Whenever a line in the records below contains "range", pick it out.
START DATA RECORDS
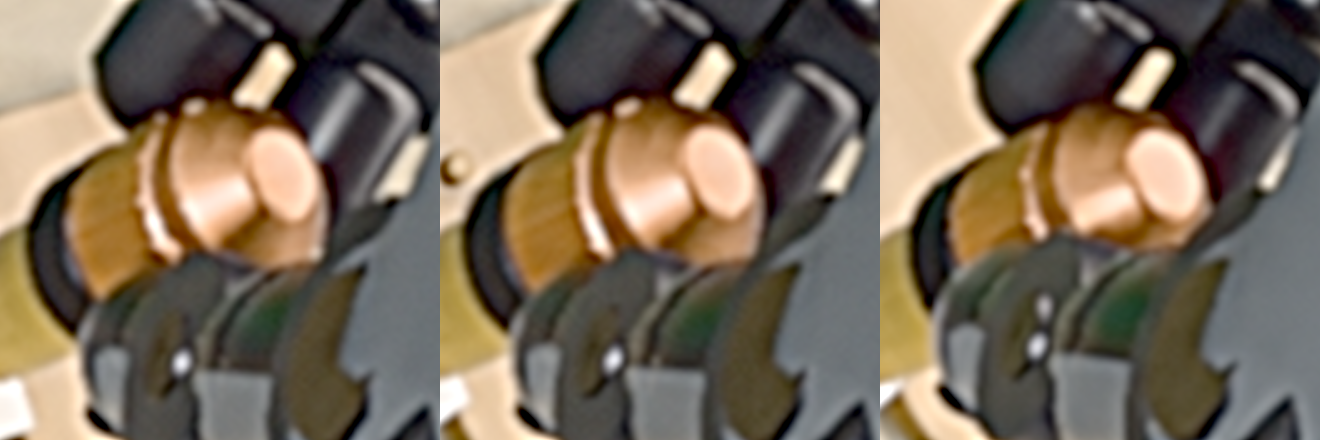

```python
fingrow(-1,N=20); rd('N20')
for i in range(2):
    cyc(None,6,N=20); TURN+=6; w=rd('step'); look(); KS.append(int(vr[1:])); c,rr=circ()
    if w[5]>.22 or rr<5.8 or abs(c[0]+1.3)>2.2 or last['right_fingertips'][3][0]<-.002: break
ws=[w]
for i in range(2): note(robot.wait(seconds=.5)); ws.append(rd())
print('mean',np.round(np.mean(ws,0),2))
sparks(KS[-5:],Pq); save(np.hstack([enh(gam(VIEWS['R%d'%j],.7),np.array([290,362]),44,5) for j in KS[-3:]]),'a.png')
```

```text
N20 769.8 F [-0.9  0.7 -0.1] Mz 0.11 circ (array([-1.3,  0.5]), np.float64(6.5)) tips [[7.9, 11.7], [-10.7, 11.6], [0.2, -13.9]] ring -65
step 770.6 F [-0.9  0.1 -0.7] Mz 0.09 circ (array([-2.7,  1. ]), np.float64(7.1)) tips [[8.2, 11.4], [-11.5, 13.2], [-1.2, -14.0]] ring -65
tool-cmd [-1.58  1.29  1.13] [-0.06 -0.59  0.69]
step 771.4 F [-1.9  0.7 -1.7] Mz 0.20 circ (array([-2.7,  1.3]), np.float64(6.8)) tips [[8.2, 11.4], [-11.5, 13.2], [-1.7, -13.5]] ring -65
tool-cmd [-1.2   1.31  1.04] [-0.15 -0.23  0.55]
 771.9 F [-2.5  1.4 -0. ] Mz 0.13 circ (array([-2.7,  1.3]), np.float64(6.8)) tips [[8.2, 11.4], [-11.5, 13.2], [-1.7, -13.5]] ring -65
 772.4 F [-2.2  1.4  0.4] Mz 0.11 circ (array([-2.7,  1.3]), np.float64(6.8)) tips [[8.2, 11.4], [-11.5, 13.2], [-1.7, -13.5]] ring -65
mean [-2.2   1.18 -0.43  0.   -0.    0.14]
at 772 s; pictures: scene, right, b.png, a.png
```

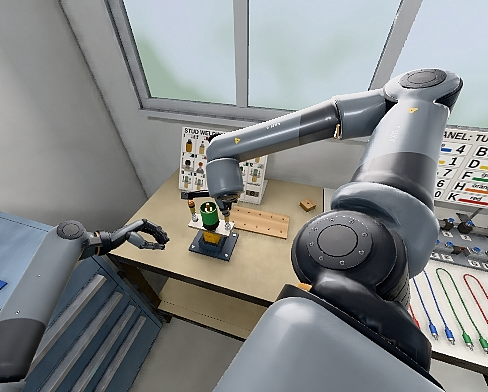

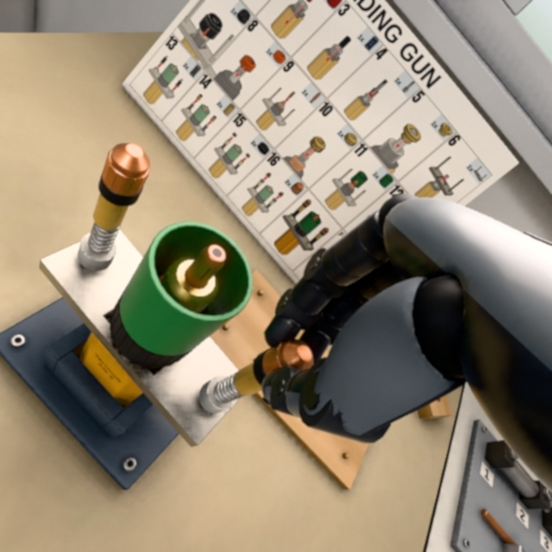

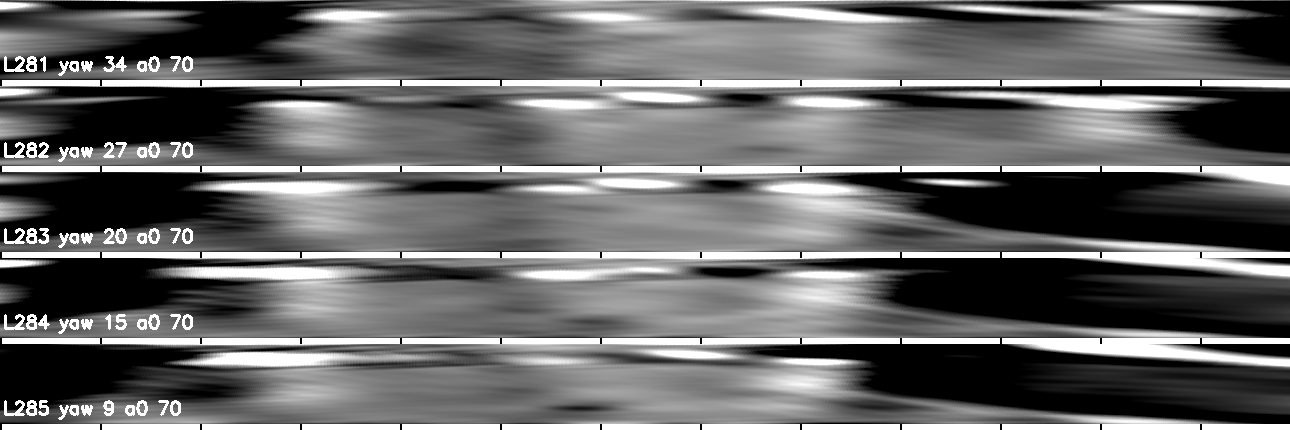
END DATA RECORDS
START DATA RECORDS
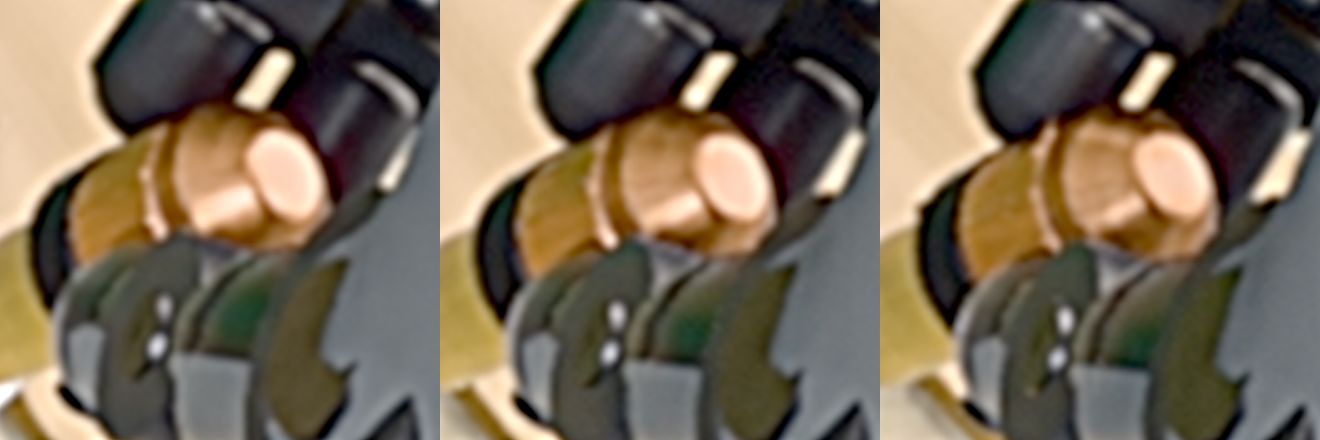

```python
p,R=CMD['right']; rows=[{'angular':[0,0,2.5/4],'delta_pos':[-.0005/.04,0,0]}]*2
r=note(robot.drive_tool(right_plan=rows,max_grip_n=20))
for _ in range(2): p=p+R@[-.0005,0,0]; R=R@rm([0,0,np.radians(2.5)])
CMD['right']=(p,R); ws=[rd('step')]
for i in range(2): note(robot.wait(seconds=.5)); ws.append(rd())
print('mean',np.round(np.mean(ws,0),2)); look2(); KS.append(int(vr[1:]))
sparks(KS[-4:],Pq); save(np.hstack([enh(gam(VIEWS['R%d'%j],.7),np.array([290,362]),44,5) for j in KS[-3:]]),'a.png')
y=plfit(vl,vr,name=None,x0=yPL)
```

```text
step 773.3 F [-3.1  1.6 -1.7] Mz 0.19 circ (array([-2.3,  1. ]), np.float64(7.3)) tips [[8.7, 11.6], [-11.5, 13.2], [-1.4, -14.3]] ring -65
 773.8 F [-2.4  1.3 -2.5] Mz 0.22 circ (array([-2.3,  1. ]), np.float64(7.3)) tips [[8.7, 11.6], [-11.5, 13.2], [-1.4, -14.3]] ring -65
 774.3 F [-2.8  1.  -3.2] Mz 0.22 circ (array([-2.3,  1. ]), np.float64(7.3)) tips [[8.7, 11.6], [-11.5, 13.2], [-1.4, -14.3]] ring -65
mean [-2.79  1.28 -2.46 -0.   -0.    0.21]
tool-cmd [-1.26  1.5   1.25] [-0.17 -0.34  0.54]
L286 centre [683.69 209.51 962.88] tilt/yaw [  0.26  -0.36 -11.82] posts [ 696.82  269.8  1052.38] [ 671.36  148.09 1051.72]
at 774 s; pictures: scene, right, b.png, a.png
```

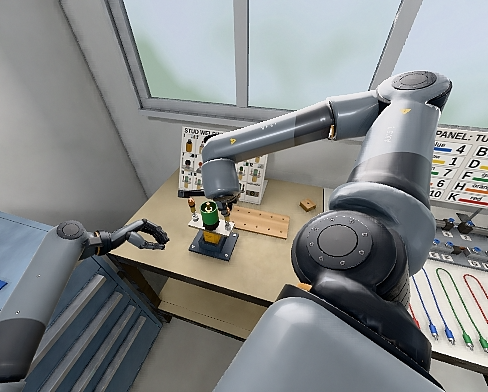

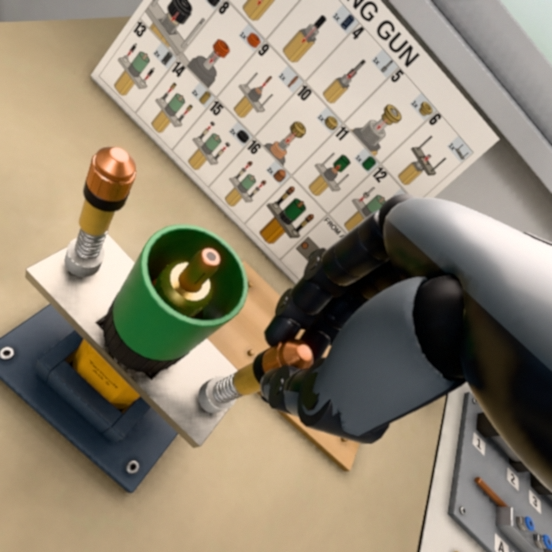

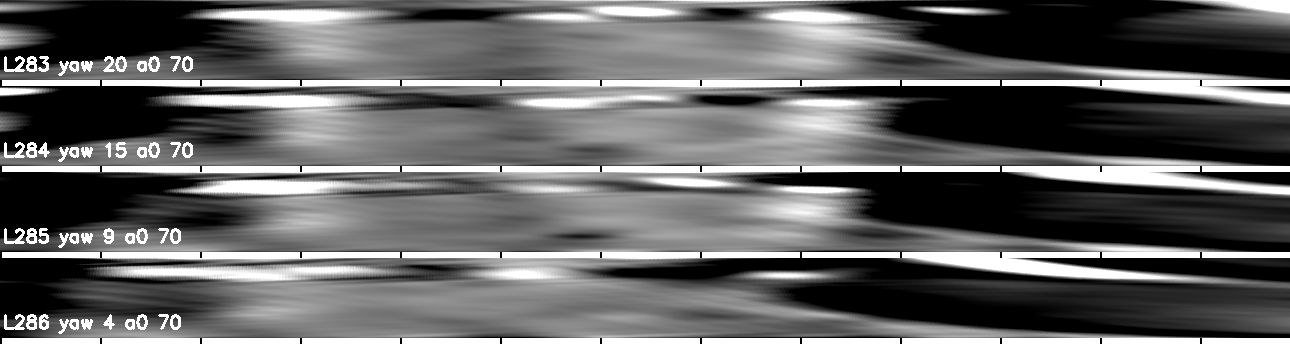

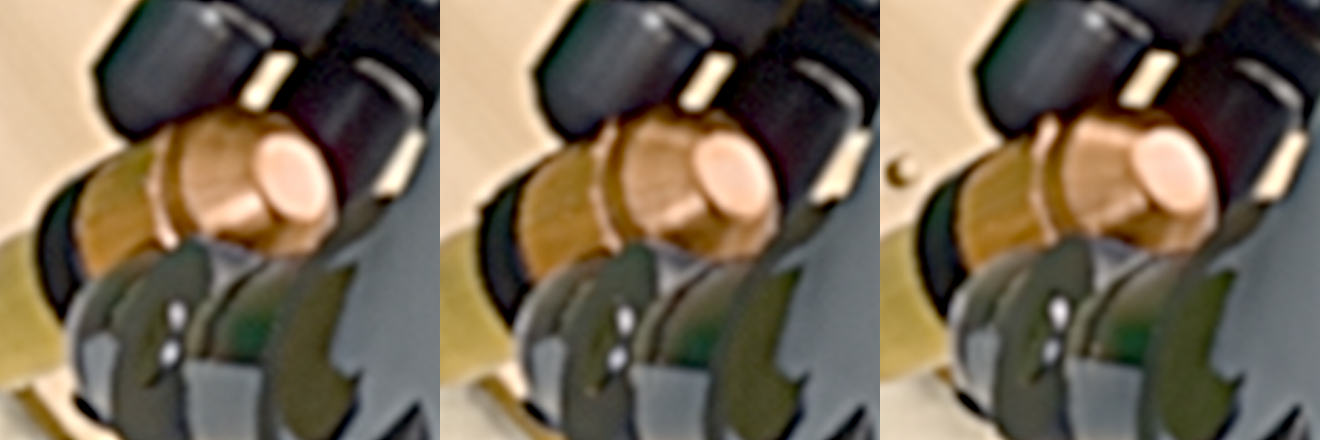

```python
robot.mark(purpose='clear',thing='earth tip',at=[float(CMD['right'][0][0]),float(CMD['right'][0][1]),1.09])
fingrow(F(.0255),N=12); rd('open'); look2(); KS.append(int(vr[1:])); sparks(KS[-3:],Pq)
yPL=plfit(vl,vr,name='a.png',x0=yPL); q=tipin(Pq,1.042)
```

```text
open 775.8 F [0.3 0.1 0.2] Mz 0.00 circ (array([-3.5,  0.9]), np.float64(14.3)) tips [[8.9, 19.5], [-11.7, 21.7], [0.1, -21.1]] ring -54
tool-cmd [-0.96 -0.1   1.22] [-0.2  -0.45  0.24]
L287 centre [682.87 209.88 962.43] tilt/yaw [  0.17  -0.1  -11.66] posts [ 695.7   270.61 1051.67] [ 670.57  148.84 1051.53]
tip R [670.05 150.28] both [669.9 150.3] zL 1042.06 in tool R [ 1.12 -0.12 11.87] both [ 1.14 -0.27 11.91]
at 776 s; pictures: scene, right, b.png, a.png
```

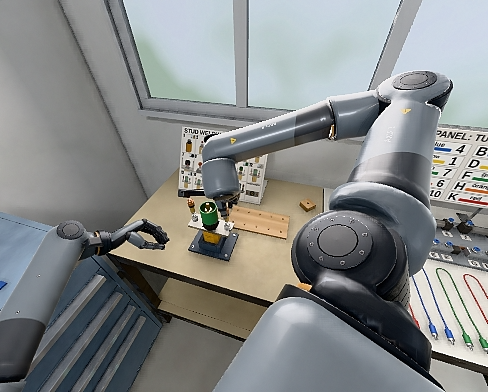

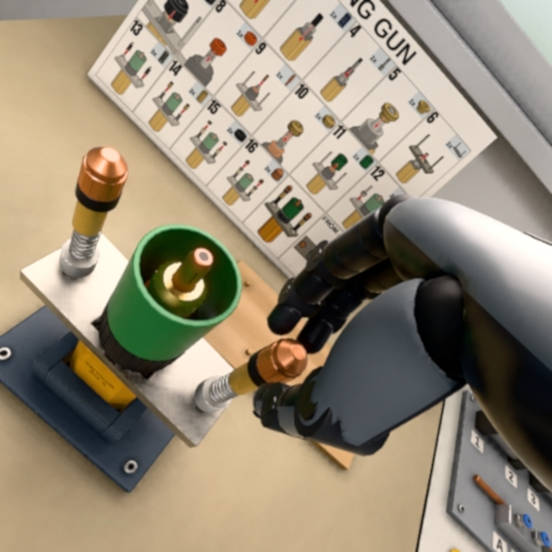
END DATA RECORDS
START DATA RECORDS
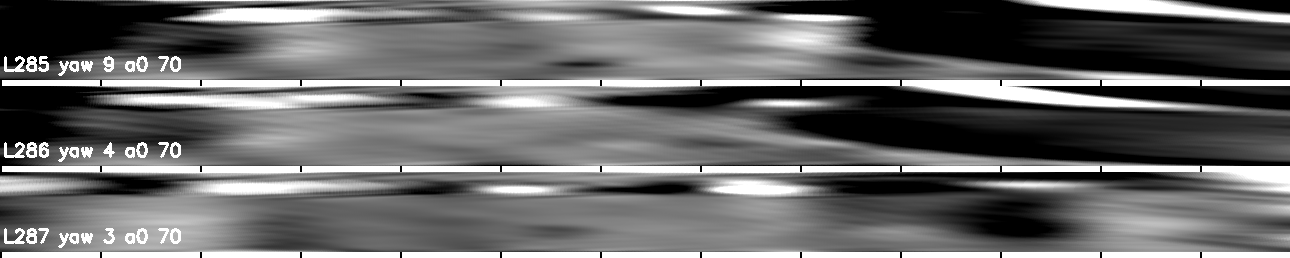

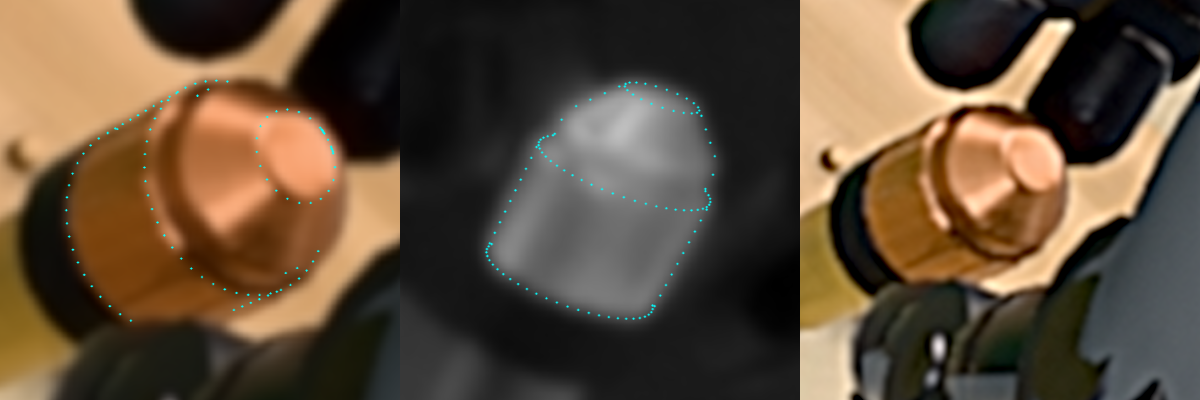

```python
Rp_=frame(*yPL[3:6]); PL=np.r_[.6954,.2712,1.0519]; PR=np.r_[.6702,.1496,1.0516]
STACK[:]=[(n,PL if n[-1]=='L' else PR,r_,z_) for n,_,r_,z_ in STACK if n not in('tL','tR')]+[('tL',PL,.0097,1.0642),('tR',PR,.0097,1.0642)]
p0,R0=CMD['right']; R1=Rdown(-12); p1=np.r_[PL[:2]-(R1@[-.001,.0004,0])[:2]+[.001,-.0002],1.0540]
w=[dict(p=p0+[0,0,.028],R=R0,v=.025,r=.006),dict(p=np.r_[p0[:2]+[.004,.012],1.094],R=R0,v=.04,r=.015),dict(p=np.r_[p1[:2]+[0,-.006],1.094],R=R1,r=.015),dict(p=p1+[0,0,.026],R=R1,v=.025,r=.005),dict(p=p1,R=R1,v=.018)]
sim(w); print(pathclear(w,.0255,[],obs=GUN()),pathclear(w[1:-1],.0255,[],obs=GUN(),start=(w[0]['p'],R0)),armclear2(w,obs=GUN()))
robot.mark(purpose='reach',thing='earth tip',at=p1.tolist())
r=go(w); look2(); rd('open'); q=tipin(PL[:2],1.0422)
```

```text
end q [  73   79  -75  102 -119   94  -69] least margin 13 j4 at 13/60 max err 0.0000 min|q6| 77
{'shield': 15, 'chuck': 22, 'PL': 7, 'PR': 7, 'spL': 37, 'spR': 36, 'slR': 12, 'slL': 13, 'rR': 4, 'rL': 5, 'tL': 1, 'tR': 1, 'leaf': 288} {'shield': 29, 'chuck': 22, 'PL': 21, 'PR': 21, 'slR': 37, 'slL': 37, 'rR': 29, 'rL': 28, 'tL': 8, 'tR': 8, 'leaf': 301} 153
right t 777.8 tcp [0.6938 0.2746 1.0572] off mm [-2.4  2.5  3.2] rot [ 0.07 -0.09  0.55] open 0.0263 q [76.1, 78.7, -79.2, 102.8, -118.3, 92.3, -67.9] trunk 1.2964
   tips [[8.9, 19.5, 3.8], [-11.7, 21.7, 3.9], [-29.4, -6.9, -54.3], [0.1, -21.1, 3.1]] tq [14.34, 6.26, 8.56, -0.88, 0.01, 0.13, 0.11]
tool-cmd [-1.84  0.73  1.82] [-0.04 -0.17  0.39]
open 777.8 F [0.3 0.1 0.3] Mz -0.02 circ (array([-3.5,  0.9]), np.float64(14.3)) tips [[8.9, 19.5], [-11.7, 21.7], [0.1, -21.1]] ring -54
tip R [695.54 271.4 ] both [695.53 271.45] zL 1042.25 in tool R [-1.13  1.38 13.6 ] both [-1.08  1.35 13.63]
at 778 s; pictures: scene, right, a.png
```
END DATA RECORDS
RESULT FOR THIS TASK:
for i in range(2):
for i in range(2): note(robot.wait(seconds=.5)); ws.append(rd())
for _ in range(2): p=p+R@[-.0005,0,0]; R=R@rm([0,0,np.radians(2.5)])
for i in range(2): note(robot.wait(seconds=.5)); ws.append(rd())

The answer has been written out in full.